Following an en banc rehearing, the Court of Appeals for the D.C. Circuit  reinstated as the judgment of the entire court the original holding of a three-judge panel that employers do not have to bargain with unions over mandatory arbitration agreements.

Soon after the initial decision was rendered in Air Line Pilots Association v. Northwest Airlines, Inc., the court granted ALPA’s motion to vacate the decision pending rehearing by the entire appellate panel.  The legal issue, analyzed in the March 20, 2000, issue of the Employment Law Letter, was whether Northwest violated its bargaining obligations under the Railway Labor Act when it bypassed the union and required pilot trainees to agree in advance to arbitrate any discrimination claims that may arise in the course of their employment.

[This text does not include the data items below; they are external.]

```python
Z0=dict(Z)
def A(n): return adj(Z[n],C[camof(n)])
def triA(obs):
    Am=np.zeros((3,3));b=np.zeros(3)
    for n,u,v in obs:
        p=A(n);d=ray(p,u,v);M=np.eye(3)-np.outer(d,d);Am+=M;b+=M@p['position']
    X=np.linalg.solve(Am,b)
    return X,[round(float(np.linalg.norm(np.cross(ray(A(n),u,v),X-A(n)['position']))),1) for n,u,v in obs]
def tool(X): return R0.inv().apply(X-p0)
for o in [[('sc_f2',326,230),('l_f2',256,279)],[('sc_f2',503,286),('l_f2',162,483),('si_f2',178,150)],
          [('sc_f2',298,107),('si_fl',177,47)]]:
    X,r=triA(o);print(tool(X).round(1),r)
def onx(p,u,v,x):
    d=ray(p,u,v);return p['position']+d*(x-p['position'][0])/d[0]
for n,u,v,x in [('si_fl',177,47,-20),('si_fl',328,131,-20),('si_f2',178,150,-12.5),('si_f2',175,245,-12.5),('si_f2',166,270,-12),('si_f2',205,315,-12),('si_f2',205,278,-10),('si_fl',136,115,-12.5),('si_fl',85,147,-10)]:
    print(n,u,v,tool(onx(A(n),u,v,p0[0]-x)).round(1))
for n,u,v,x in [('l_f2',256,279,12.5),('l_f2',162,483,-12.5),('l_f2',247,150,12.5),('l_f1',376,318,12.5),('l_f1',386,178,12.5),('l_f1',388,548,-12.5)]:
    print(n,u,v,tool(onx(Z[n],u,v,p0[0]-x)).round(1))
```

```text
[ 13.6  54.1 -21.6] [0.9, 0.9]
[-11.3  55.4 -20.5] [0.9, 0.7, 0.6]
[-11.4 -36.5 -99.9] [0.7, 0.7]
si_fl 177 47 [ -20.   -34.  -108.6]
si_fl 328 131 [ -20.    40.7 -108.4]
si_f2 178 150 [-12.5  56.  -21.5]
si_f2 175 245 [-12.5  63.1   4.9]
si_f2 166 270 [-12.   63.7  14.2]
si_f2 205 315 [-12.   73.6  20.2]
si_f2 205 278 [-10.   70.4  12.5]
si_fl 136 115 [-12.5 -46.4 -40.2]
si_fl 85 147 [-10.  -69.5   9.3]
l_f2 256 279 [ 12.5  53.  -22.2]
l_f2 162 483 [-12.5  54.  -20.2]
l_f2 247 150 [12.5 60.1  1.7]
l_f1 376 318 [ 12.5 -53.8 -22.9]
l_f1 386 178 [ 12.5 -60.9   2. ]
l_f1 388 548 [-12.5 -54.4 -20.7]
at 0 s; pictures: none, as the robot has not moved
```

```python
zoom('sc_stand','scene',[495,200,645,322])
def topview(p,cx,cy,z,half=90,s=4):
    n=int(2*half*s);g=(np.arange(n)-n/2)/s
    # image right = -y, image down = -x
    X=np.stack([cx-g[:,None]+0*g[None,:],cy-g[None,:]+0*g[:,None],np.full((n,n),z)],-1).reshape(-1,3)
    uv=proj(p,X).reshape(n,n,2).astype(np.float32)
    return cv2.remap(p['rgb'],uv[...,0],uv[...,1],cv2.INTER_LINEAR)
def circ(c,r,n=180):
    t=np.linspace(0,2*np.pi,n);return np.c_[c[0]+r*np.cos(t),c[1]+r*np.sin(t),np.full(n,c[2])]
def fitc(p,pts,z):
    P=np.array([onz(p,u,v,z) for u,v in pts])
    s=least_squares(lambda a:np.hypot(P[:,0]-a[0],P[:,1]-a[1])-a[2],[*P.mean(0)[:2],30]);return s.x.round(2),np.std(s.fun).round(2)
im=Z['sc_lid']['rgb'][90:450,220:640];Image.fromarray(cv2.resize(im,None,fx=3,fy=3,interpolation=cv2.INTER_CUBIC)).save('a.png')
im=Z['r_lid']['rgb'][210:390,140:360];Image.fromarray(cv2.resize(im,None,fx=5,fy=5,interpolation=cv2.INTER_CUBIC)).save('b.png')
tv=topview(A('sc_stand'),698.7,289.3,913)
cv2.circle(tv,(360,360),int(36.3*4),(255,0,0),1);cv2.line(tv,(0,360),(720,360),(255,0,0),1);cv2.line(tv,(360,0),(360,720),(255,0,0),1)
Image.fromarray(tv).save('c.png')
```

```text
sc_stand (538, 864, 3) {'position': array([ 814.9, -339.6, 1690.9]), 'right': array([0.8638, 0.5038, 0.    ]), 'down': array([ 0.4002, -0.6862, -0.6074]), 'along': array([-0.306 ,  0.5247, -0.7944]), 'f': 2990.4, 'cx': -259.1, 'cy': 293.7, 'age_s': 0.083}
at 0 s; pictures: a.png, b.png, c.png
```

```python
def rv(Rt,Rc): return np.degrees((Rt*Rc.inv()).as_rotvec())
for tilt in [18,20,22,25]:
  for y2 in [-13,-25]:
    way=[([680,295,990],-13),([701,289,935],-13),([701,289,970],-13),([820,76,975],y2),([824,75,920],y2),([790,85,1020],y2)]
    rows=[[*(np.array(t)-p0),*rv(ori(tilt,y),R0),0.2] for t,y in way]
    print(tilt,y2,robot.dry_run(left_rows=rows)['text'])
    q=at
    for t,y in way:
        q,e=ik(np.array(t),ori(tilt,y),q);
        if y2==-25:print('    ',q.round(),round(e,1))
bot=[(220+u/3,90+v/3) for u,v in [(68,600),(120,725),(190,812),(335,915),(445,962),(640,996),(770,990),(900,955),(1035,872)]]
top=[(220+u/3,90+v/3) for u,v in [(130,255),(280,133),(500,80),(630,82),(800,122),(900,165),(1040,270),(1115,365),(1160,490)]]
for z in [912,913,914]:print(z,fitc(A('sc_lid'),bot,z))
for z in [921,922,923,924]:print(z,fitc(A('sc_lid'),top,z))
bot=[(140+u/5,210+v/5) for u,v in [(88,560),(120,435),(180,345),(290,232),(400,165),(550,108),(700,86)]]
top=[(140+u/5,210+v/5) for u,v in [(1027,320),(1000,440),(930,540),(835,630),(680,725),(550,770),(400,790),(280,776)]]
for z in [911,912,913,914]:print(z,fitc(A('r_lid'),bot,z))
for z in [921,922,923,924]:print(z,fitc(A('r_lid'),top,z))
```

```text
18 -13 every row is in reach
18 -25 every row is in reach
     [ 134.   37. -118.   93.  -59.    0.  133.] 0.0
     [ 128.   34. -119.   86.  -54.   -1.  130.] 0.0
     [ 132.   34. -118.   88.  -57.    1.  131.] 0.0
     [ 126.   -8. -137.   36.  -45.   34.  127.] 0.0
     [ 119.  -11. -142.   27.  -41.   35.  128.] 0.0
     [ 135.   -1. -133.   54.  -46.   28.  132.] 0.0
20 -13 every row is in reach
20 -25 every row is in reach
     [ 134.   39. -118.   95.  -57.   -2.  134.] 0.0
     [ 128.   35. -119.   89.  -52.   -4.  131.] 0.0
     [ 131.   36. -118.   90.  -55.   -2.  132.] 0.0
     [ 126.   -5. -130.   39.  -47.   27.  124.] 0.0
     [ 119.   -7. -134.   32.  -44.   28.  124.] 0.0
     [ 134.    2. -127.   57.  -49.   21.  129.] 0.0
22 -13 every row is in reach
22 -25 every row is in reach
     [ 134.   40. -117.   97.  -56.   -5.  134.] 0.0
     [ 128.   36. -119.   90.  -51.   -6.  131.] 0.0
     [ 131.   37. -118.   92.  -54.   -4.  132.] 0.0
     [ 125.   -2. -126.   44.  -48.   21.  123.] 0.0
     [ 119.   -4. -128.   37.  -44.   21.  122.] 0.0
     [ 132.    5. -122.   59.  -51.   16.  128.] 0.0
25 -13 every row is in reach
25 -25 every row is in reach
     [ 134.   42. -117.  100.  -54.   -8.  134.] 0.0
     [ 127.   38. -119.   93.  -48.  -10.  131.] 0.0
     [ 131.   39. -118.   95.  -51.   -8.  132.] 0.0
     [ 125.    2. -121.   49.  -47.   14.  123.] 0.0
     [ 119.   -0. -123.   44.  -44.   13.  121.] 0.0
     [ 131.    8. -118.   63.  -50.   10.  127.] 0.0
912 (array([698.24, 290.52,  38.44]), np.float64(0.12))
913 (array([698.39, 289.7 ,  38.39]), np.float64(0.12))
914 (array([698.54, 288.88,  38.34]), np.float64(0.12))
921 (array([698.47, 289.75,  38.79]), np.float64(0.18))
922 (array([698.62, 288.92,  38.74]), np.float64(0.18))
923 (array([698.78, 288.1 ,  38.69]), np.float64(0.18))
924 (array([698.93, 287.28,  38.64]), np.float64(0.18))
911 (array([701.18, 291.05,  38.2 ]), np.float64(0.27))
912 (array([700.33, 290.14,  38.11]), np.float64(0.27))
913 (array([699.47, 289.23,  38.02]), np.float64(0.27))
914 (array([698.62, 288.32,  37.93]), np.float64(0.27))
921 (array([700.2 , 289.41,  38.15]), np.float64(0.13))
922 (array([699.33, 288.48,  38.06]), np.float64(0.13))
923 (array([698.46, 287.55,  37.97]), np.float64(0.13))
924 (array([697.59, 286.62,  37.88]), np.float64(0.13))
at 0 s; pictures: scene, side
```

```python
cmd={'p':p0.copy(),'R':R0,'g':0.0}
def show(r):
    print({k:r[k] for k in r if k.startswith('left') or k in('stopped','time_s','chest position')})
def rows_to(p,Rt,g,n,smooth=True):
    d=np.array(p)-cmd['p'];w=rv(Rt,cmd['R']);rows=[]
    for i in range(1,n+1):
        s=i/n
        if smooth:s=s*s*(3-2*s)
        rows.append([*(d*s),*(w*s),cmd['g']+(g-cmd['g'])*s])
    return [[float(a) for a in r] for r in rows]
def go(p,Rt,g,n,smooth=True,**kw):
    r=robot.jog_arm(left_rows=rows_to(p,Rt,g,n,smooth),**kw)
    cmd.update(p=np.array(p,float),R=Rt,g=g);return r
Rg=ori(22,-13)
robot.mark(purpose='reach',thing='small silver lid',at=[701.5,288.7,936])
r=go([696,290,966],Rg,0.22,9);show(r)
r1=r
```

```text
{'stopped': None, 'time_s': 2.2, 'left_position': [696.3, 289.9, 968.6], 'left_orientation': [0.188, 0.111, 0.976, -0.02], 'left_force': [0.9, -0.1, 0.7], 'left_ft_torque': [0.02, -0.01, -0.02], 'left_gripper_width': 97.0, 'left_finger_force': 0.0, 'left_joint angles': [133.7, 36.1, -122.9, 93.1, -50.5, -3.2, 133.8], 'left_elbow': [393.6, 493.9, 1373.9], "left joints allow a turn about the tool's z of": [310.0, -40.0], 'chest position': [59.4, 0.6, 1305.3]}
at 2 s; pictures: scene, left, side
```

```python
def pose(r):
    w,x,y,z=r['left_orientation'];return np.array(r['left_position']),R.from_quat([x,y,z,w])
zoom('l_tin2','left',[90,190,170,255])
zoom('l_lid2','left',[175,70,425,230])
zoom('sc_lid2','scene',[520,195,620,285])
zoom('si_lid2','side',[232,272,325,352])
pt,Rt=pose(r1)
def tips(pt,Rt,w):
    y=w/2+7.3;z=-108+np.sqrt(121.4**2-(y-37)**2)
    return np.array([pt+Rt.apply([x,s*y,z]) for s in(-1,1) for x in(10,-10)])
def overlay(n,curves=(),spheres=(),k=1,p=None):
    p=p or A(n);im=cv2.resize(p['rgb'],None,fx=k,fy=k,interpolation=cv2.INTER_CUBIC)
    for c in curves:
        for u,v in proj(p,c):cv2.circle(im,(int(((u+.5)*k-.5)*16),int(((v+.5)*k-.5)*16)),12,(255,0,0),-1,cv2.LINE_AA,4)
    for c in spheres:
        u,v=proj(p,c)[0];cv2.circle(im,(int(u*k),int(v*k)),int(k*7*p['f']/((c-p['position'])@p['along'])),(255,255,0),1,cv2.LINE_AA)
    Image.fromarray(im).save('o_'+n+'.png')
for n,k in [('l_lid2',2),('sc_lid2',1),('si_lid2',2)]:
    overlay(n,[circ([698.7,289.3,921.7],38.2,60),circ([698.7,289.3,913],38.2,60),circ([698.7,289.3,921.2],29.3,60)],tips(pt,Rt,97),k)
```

During the rehearing, more than one judge expressed the concern that unions would oppose mandatory arbitration because it would dilute their control, even if employees favored arbitration as a speedier and more efficient method for resolving their claims.  In light of the potential conflict between individual and union interests, the court reaffirmed that individual employees should be free to enter pre-dispute arbitration agreements with their employer without subjecting the issue to collective bargaining.

While this ruling strengthens the ability of Washington, D.C., employers to establish and enforce mandatory arbitration programs in the union sector, the law is unsettled in other locations and employers may need to negotiate such programs.   Whether dealing with the union or nonunion sector, employers should assure that any mandatory arbitration program can pass muster if challenged as unfair to employees.